Released in 1979, Simple Minds’ debut album ‘Life In A Day’ was a largely unremarkable affair. Mostly made up of post-punk/new wave material (played by what sounds like a pub band), the only things which ever remain totally memorable are its two singles – the title track and ‘Chelsea Girl’. Few people could have predicted that the band’s second album, ‘Real To Real Cacophony’ (released only seven months later) would feature an almost complete stylistic change. Gone are the straight ahead, pop-rock styled chorus songs. In their place, a collection of twisted art rock gems.
The spiky ‘Naked Eye’ weaves around a funky bass part from Derek Forbes and a slightly unhinged vocal; both this and ‘Citizen (Dance of Youth)’ show Wire influences. There’s a dark feeling at work during ‘Citizen’ which reminds me of Wire material (from ‘Chairs Missing’, particularly) meeting with a more lightweight offering from The Birthday Party. ‘Premonition’ creates a nice contrast, being one of the album’s more accessible tracks – stylistically, still a long way from the debut album, there’s an obvious early Roxy Music influence and here, seems to be where Jim Kerr is in strongest voice. In fact, it’s one of the only tracks where he’s recognisable as the Jim Kerr most people would know. Also more song-based is the album’s only single ‘Changeling’. It’s been said elsewhere that this track is weak. To be fair, it’s not weak – it just feels a little out of place here amongst the darker, arty stuff. Maybe the band had been told they needed a single and this was thrown in at the last minute; or maybe it was written before the sessions took a dramatic, experimental slant? I don’t know.
That said, ‘Calling Your Name’ could never be called experimental either. A bouncy new wave tune, this mightn’t have been out of place on XTC’s ‘Go2’, or ‘Drums and Wires’. John Leckie’s production is sharp and the band is in good shape, but generally speaking, it fits rather more into the ‘fun’ category. With it’s almost slow ska rhythms and carny-influenced keyboards, the obviously titled ‘Carnival (Shelter In A Suitcase)’ [It’s entirely possible ‘Carnival’ was its working title due to that keyboard riff], is in good company with ‘Calling…’, but even this slightly more commercial sounding material bares little in common with the Simple Minds with which most people are familiar.
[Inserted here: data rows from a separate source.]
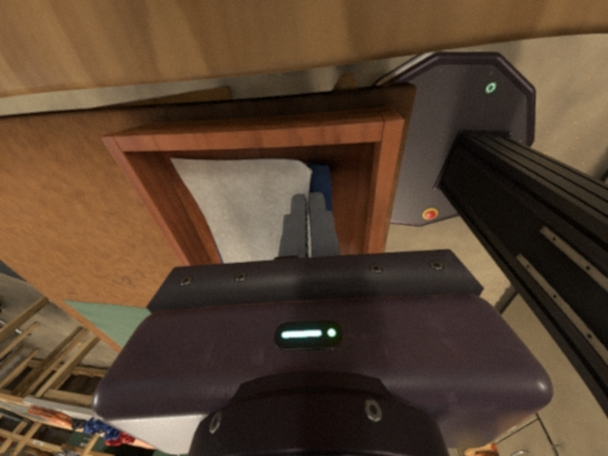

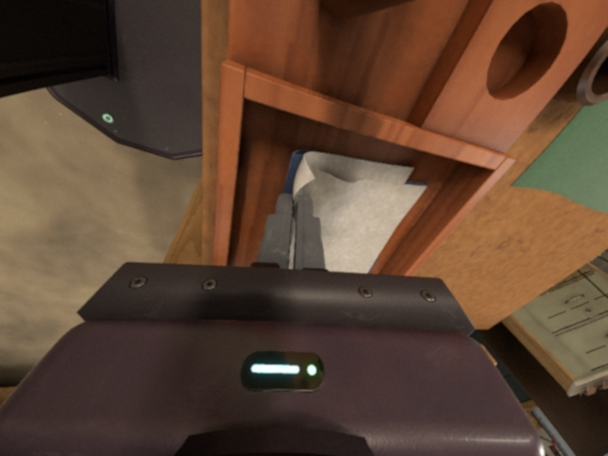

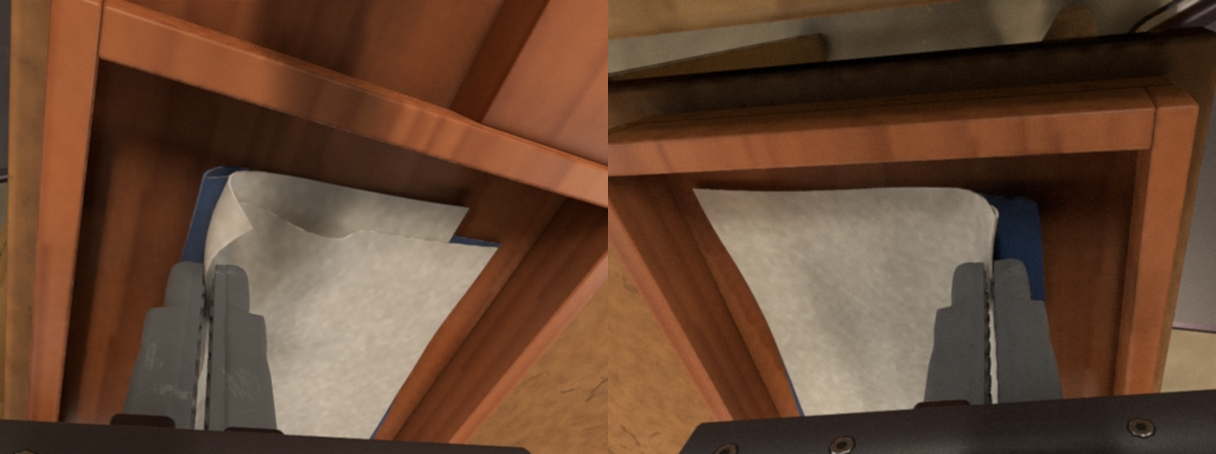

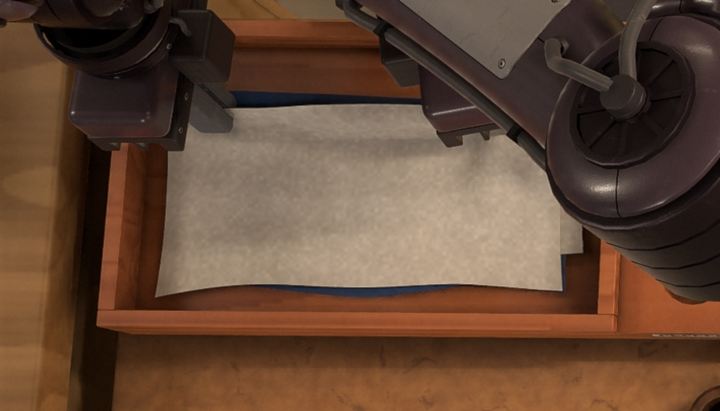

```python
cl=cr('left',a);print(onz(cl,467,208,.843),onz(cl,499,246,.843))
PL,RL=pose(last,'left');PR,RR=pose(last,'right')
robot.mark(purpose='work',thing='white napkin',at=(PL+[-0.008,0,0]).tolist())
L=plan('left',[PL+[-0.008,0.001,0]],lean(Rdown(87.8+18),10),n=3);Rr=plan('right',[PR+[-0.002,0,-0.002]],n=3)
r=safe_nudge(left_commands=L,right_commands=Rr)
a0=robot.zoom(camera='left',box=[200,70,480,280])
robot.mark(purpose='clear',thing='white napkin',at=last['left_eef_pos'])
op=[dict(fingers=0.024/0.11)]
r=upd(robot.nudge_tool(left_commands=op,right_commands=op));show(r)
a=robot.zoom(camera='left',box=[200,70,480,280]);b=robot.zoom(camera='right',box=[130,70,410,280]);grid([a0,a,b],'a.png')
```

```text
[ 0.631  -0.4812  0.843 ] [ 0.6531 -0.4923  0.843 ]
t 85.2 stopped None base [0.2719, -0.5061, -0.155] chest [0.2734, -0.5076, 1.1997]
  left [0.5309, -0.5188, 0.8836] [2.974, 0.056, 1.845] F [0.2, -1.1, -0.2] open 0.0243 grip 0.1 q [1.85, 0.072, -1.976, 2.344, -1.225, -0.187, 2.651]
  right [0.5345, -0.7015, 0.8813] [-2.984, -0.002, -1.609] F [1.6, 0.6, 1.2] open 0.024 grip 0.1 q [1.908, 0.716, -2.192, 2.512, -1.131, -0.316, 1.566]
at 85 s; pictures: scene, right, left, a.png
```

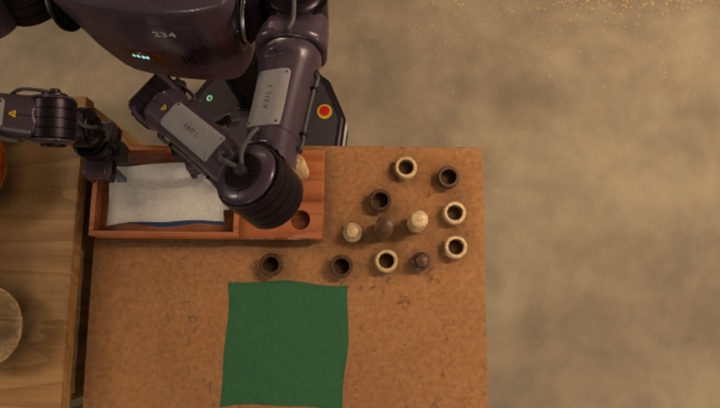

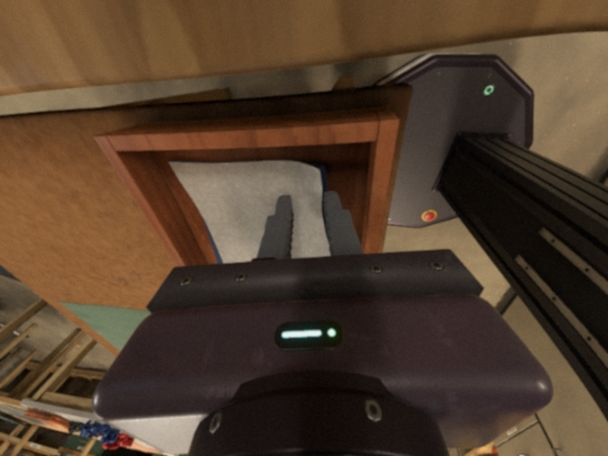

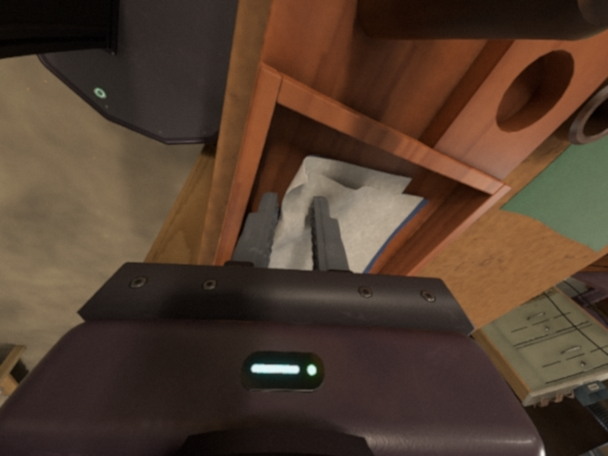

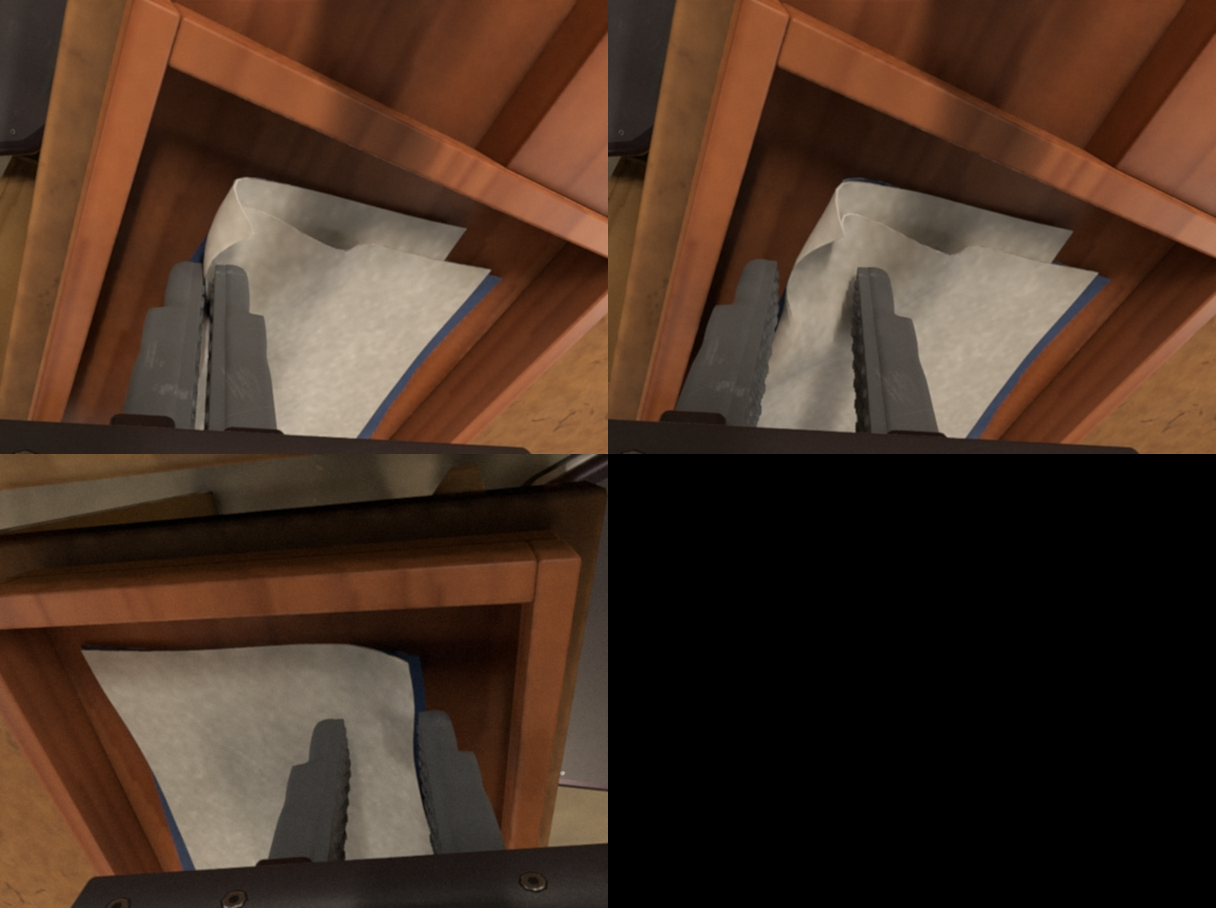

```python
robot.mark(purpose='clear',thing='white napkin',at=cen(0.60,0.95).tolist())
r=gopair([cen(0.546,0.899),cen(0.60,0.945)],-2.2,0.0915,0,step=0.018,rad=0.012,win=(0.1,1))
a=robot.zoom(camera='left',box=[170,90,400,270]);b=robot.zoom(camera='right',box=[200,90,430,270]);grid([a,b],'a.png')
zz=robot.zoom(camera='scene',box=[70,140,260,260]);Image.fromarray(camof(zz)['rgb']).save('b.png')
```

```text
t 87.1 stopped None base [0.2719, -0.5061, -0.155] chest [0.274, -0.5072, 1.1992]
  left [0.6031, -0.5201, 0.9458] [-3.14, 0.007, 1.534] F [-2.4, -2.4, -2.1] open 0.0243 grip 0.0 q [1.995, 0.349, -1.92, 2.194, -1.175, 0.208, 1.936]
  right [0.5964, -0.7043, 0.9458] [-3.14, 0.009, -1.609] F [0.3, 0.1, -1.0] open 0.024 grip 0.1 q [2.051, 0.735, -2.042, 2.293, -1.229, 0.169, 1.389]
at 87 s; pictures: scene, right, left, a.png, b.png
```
The online music bible AMG claims that ‘Real To Real Cacophony’ wanders into directionless territory in the middle, but such claims are pretty wide of the mark. ‘Cacophony’ and ‘Veldt’ appear wilfully arty for the sake of it on the surface, but like the aptly named ‘Film Theme’ near the album’s end, these songs are wonderful, Eno-esque soundscapes and show a real appreciation for art rock. Charlie Burchill’s guitar work on the soundscape style tracks ranges from under-stated, to sharp and discordant. His guitar never feels out of place, despite most of the album sounding like an experiment in late seventies electronica. It should be noted, though, that while the various Roxy/Eno/Bowie and Wire influences over parts of the album are more than obvious, absolutely none of it sounds plagiarized. Each influence has been given a new slant, making ‘Real To Real Cacophony’ a captivating listen.
Although the album doesn’t feel traditionally coherent, there’s something about this ragbag of misfit songs which feels right when played as a whole. It’s dark, often challenging and sometimes even difficult listening. If you’re a casual fan looking for stadium pop hits, there’s nothing for you here. As far as Simple Minds are concerned, sometimes ‘Real To Real Cacophony’ sounds like their best record.
[The 2003 remastered version was erroneously retitled ‘Reel To Real Cacophony’]
Can I just say that I love 'Life in a Day', and
Sad Affair, All for You, Pleasantly Disturbed, No Cure, Wasteland and Murder Story are all enjoyable tracks, in addition to the two you mention.
But I agree with pretty much everything you say about R2RC!
RTRC is great, isn't it? I wish they'd tried something as quirky instead of the synth heavy approach they opted for on 'Empires and Dance'.